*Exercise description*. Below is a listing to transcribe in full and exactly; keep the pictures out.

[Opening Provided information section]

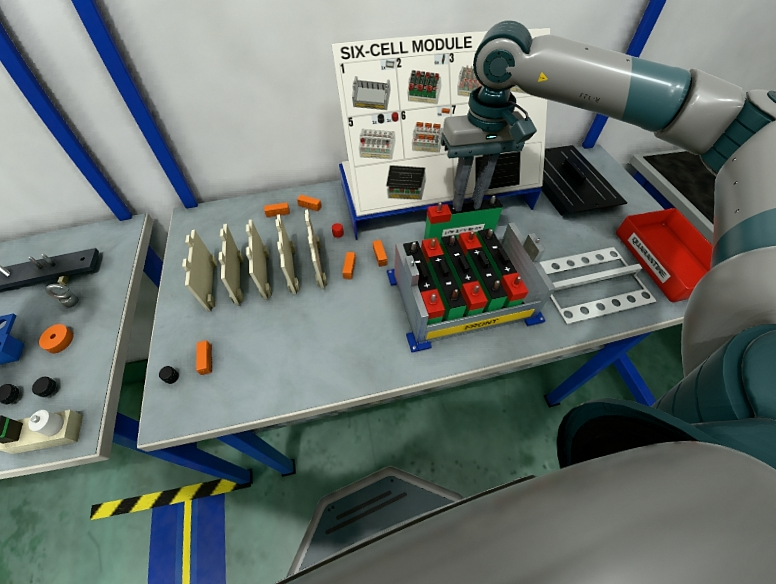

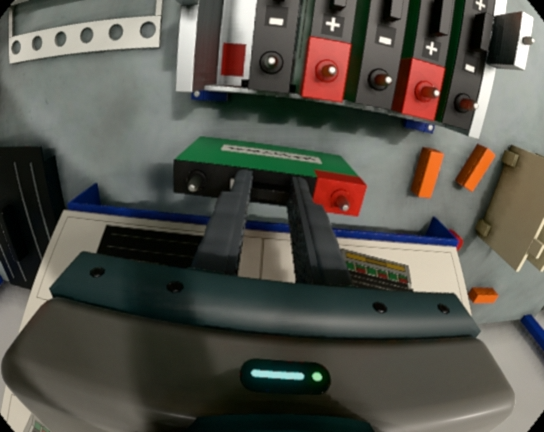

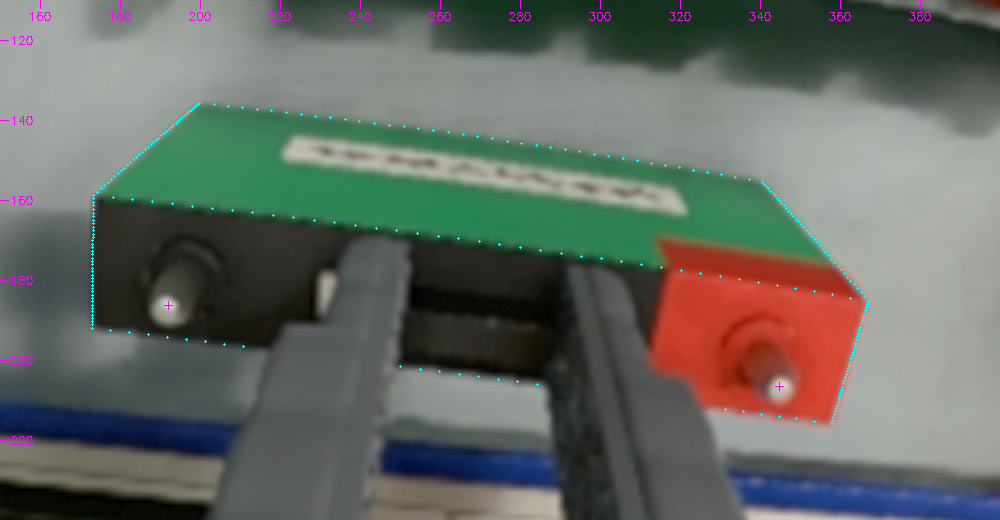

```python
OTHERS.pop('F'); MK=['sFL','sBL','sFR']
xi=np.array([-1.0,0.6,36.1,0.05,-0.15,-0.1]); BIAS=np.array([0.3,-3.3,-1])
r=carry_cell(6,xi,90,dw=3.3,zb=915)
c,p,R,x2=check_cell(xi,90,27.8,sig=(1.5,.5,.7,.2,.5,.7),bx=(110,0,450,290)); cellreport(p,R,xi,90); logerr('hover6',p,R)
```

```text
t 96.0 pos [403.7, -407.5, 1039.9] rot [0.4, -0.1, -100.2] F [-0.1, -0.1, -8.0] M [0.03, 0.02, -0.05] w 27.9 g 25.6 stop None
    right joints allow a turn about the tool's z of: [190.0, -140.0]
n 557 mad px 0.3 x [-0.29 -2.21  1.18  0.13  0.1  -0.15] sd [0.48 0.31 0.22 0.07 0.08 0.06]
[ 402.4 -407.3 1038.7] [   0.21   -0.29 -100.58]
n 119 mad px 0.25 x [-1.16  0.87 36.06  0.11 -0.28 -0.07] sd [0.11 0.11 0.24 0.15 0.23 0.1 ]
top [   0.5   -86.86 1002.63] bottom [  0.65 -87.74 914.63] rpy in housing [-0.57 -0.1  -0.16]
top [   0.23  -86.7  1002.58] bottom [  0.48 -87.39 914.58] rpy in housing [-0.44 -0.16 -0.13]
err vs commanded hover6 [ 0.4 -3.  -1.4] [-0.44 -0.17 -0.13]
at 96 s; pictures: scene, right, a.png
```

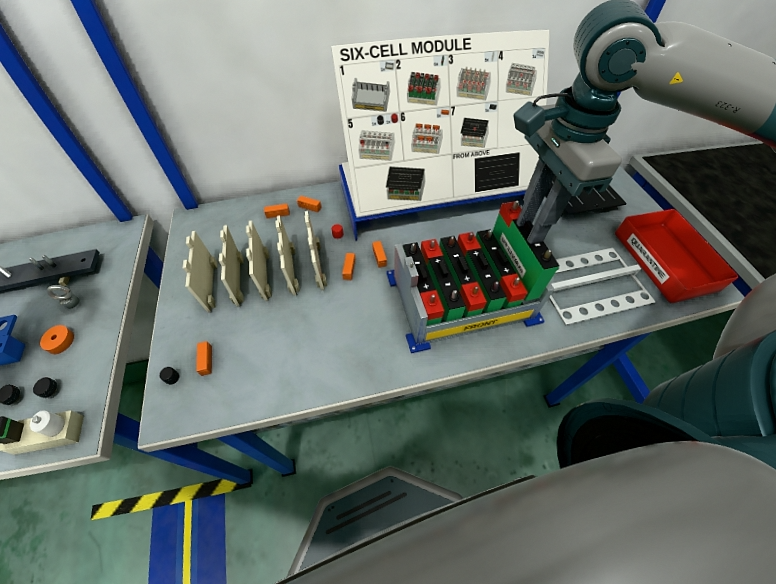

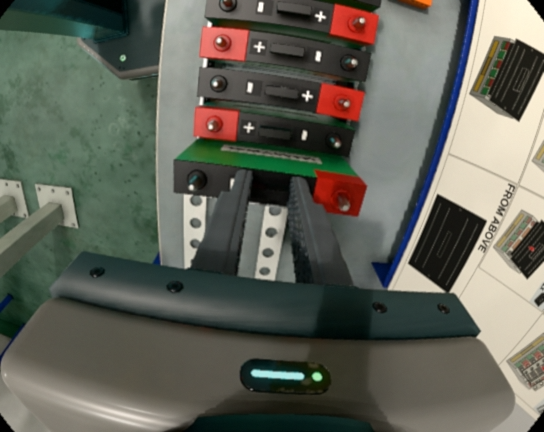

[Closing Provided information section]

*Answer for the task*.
```python
OTHERS.pop('F'); MK=['sFL','sBL','sFR']
xi=np.array([-1.0,0.6,36.1,0.05,-0.15,-0.1]); BIAS=np.array([0.3,-3.3,-1])
r=carry_cell(6,xi,90,dw=3.3,zb=915)
c,p,R,x2=check_cell(xi,90,27.8,sig=(1.5,.5,.7,.2,.5,.7),bx=(110,0,450,290)); cellreport(p,R,xi,90); logerr('hover6',p,R)
```

```text
t 96.0 pos [403.7, -407.5, 1039.9] rot [0.4, -0.1, -100.2] F [-0.1, -0.1, -8.0] M [0.03, 0.02, -0.05] w 27.9 g 25.6 stop None
    right joints allow a turn about the tool's z of: [190.0, -140.0]
n 557 mad px 0.3 x [-0.29 -2.21  1.18  0.13  0.1  -0.15] sd [0.48 0.31 0.22 0.07 0.08 0.06]
[ 402.4 -407.3 1038.7] [   0.21   -0.29 -100.58]
n 119 mad px 0.25 x [-1.16  0.87 36.06  0.11 -0.28 -0.07] sd [0.11 0.11 0.24 0.15 0.23 0.1 ]
top [   0.5   -86.86 1002.63] bottom [  0.65 -87.74 914.63] rpy in housing [-0.57 -0.1  -0.16]
top [   0.23  -86.7  1002.58] bottom [  0.48 -87.39 914.58] rpy in housing [-0.44 -0.16 -0.13]
err vs commanded hover6 [ 0.4 -3.  -1.4] [-0.44 -0.17 -0.13]
at 96 s; pictures: scene, right, a.png
```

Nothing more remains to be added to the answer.